Захватив с негустой книжной полки маленький синий томик, я отправилась к пруду словно бы невзначай — хотелось повидать Арсения. Может быть, извиниться: зря обидела, хоть бы и ненароком.
«Записки охотника» не шли на ум, а ведь, когда я читала их в прошлый раз, и в голову не приходило, что они исполнены изумиельного юмора, и струятся на равнине русского языка спокойной исполненной вод рекой. Чтобы уяснить всякие языковые редкости, пожалуй, не помешал бы словарь, но его не было.
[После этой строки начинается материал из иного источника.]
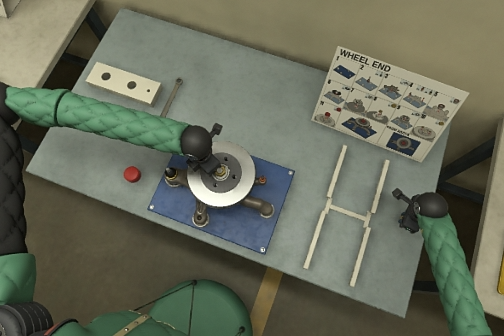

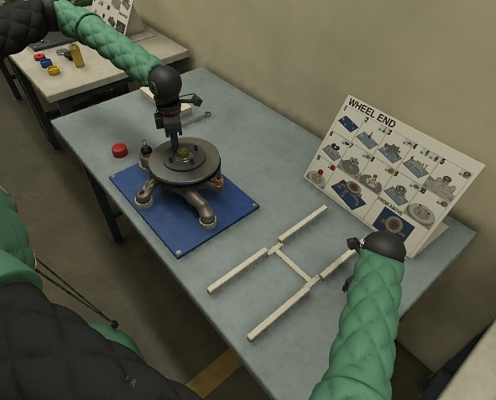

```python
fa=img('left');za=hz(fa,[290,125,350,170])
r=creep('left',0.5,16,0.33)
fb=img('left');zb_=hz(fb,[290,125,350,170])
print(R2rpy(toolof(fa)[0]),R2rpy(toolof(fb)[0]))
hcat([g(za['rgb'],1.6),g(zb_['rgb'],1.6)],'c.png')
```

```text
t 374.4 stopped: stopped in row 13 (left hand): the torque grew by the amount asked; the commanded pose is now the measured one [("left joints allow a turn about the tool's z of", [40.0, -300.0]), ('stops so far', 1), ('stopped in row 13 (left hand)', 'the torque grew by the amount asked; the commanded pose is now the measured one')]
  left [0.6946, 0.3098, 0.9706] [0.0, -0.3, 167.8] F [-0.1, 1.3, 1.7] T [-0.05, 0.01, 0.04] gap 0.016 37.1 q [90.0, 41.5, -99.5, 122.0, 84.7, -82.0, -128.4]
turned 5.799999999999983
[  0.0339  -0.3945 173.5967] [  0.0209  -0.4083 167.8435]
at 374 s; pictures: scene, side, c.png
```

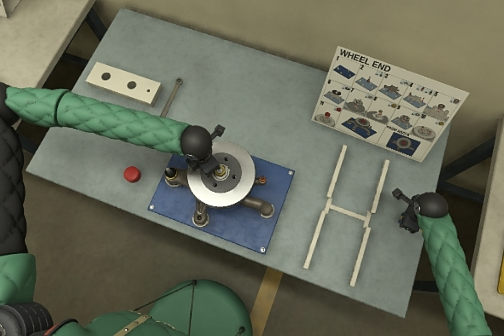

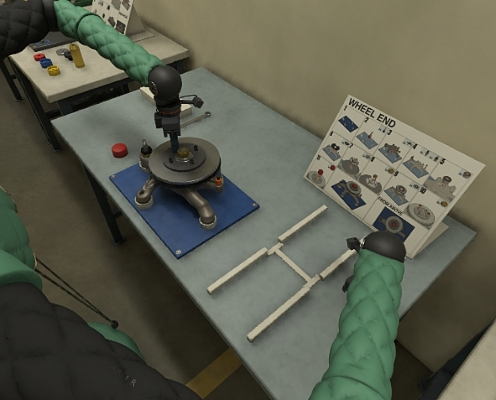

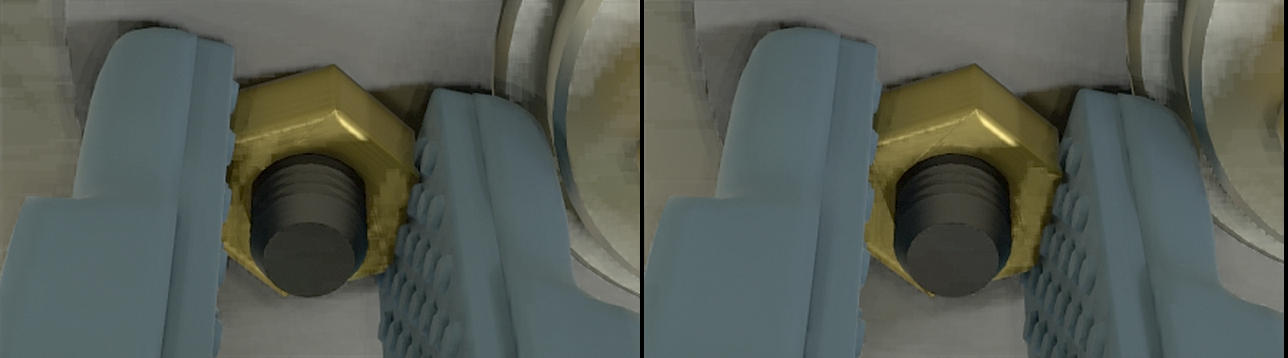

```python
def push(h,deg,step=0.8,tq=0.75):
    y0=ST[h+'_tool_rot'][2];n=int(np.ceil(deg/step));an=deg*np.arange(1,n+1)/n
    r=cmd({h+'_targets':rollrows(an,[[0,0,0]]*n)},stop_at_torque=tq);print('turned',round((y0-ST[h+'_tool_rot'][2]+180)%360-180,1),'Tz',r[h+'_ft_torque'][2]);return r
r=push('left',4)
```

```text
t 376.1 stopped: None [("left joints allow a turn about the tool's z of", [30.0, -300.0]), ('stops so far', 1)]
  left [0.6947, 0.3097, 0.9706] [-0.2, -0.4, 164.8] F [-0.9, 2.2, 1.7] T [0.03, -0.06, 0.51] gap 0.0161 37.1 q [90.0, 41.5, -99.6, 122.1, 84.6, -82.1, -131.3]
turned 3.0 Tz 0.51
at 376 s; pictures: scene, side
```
«Изволите видеть», «пойдем со мной, читатель». Я уже была там, куда звал Тургенев, и впилась книгу.
Позади зашуршало, и я поглядела, ожидая видеть певца, но то была большая безрогая кудлатая коза, пришпиленная неподалеку на цепочке, которая просто оказалась длиннее, чем мне показалось. Животина с тупым любопытством неподвижно уставила свои квадратные зрачки и тихо проблеяла. Подошла, перебирая маленькими аккуратными копытцами. Шугануть ее? Приласкать?
Я протянула ладонь ей навстречу ладонь, и она ткнулась крупными теплыми влажными ноздрями, одна из которых была розовая, другая — черная. Тупой мягкий нос обдал ладонь влажным дыханием. Вымя висело такое веское, разбухшее, что ей трудно было ходить.
— А я думаю, хто мою Тихосю поддаивает? — раздался визгливый голос с другой стороны.
Бабуля телепала к нам, опираясь на палку и держась рукой за поясницу. Пушистые брови непрорезавшихся рожек нацелились со свирепой угрозой:
— Дачница?
— Да нет, простите. Я тут у родственников. И не трогаю я вашу козу. У нас — корова.
— Корова! — бабуля фыркнула. — У коровы молоко — никакого толку, что воду пьешь, а у козы сладенькое, сок, а не молоко. Ты вот пробовала хотя? По разговору слыхать, городська.
— Нет, наверно, не пробовала. Точно не помню.
— Не помню! — снова передразнила бабулечка, и снова фыркнула, как еж, словно чихнула. — Попробувала б — запамьятала! Густе молочко, як сметана.
Скулы заломило: жарко, и от молока я бы не отказалась.
Бабка намотала цепь на руку и двинулась со своей козой огородами к хате, которую я и не приметила сначала — маленький беленый домик с отставшей кой-где штукатуркой и крест-накрест планками наружу, с резными наличниками, прятался в вишнях на взгорке.
— Не трогала она, аха! — ворчал божий василечек, заботясь, чтоб я слышала все до слова. — А поддаивает-то кто? Черт леший?
Так же сварливо она бросила мне:
— Ну, подымайся, ходим!
— Куда это?
— Дак угощу Тихоськиным-то, раз уж так полюбилось…
В сарае встрепенулась пестрая курица на насесте, хрюкнул поросенок.
— Ну, ну! — окоротила бабка. — Всем стоять!
Сейчас, подумалось, вытащит из подпола замшелый пулемет, захованный со времен Петлюры, и всех порешит. Она завела козу за ограду, вытерла руки с синими венами и глубокими, словно нарисованными тушью морщинами, разложила старенькую тень марли на ведре. Обмыла козьи соски и принялась шоркать, приговаривая:
— Ты Тихо-Тихосенька, смирнесенька, молочко даешь вкуснесеньке, ой ты матушка кормилица-поилица, домоводница-домоседушка, и молочко-то твое на травушке полевой, анарав-то у тебя любезный, и шерстка-ат твоя что чистый бархат.